5. Avoid painting your nails
Much like makeup, painting your nails in public is divisive, with some among us thinking it’s totally fine, while reporter Amy Packham is not a fan.
“I was sat on a table seat on a two-hour train journey and the girl opposite me used the time to not only take off her nail varnish, but then paint her nails. It was a hot day and the smell of the nail varnish remover was bad enough, let alone the nail varnish, too,” she said.

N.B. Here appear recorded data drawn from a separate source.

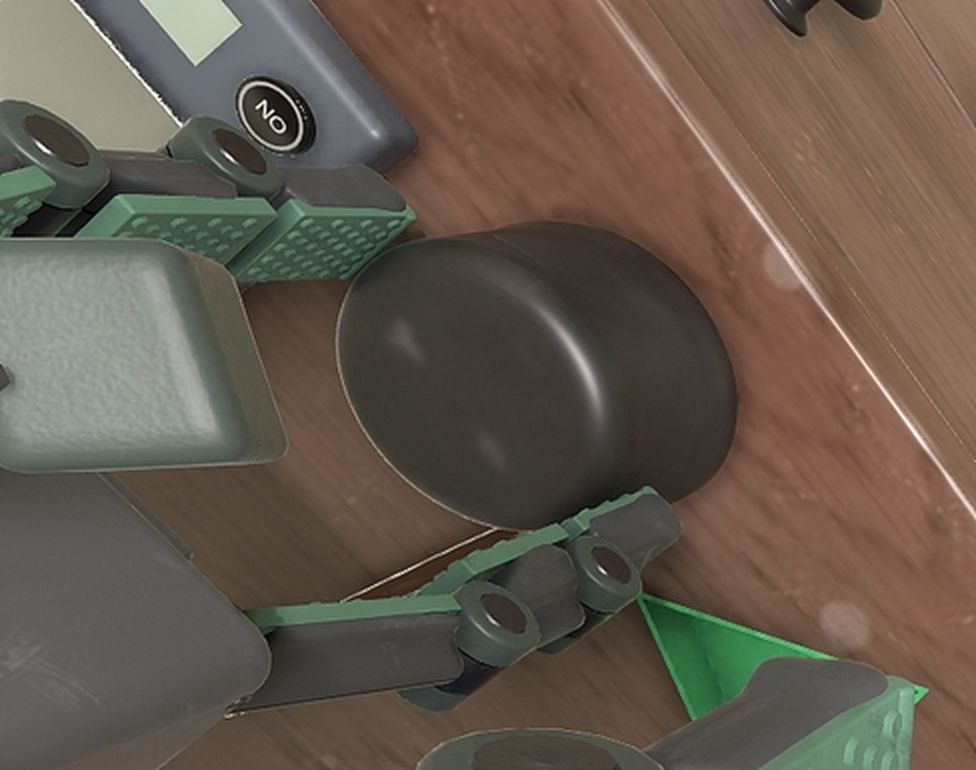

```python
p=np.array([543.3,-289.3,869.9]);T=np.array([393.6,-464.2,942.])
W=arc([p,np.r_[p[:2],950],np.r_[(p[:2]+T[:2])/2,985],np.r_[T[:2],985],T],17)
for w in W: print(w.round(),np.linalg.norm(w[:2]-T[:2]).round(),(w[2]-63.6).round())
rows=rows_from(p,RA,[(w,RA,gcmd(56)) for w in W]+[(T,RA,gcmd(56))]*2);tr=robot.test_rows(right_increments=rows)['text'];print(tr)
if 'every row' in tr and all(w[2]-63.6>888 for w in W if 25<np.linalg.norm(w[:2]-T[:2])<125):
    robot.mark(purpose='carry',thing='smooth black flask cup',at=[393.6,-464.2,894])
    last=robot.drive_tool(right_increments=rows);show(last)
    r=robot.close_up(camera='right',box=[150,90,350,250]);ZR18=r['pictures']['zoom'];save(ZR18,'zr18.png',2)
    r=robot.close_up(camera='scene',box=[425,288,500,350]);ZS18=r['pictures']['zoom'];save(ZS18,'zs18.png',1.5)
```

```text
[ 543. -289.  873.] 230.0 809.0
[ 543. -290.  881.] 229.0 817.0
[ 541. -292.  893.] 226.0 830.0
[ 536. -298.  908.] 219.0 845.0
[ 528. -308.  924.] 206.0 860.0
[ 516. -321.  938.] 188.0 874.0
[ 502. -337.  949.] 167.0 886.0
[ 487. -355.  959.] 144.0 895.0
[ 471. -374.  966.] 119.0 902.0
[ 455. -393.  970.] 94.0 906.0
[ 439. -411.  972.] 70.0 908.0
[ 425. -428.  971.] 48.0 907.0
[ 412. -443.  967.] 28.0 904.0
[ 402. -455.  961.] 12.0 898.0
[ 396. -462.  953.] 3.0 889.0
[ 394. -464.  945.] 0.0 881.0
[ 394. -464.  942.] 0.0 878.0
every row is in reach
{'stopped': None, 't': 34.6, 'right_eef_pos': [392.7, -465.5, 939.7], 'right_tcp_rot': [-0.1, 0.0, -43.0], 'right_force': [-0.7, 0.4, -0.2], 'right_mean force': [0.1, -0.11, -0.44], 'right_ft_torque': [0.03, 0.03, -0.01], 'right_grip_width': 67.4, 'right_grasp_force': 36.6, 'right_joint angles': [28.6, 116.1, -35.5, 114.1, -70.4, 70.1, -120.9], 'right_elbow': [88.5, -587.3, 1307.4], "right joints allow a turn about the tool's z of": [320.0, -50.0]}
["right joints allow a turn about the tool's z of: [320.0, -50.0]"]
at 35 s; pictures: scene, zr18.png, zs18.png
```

Both etiquette experts said painting your nails is something you should save for home due to the smell of varnish. Hanson added: “You shouldn’t treat a train like a nail bar.”
6. Be aware of your music volume
Overhearing someone else’s music, even with your own headphones on, is something almost all of us have experienced.
According to Hanson: “Listening to music from your phone is totally fine on a train journey - so long as you are using headphones. Playing music through the phone’s speaker is never acceptable and will only irk the other passengers.”
Bryant added that even with headphones, “music should be played at a volume that is not audible to others”.
What should you do if someone breaks a golden rule of train etiquette?
According to Hanson, it’s not the biggest crime to tweet about someone’s annoying behaviour on the train in general, but you shouldn’t include a photo of them. Having said that, he said tackling the situation head-on is a better approach.
“If you ask someone in a reasoned and logical tone, they generally, even if they disagree with you, will cease the behaviour, even temporarily,” he said.
However, Bryant acknowledged this isn’t always easy. “It can be awkward to approach them and it slightly depends on the nature of offence. It may be easier to ask someone to turn down their music than stop munching on a smelly burger,” she said. “Rightly or wrongly, more often than not we tend to take the very British approach of put up and shut up.”
If all else fails, Hanson recommended telling a member of staff about a fellow passenger’s inappropriate behaviour, especially if you suspect they are drunk or if they have ignored your polite request to alter their behaviour.